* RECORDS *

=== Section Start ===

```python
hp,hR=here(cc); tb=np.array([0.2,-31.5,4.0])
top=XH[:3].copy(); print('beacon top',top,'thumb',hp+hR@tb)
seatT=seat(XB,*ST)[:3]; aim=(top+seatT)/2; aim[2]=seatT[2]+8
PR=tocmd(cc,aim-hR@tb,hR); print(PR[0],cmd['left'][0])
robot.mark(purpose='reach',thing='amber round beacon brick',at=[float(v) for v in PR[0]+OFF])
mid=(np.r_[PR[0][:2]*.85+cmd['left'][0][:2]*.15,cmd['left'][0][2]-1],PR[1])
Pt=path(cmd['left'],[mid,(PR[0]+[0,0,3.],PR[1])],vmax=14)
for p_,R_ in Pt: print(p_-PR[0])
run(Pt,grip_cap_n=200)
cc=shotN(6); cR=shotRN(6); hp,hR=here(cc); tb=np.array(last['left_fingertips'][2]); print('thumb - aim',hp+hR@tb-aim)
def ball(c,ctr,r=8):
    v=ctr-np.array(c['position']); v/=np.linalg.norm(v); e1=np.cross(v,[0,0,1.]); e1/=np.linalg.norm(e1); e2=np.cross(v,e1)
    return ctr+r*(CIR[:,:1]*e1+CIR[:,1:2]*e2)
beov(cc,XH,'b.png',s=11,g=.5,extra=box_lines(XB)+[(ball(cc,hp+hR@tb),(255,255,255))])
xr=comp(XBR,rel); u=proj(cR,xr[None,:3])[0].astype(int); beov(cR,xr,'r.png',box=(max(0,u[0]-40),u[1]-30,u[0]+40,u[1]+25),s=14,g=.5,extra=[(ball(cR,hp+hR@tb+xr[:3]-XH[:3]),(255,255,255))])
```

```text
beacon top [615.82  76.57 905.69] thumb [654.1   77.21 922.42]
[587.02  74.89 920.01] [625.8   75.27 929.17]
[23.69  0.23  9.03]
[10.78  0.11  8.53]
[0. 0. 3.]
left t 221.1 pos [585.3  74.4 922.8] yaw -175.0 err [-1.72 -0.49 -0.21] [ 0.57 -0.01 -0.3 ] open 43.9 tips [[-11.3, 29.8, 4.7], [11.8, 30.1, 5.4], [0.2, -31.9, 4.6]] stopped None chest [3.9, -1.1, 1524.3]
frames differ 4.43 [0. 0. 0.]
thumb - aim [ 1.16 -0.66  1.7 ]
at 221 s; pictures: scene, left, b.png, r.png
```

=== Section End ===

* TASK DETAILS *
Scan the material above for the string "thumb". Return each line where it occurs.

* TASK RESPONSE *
top=XH[:3].copy(); print('beacon top',top,'thumb',hp+hR@tb)
cc=shotN(6); cR=shotRN(6); hp,hR=here(cc); tb=np.array(last['left_fingertips'][2]); print('thumb - aim',hp+hR@tb-aim)
beacon top [615.82  76.57 905.69] thumb [654.1   77.21 922.42]
thumb - aim [ 1.16 -0.66  1.7 ]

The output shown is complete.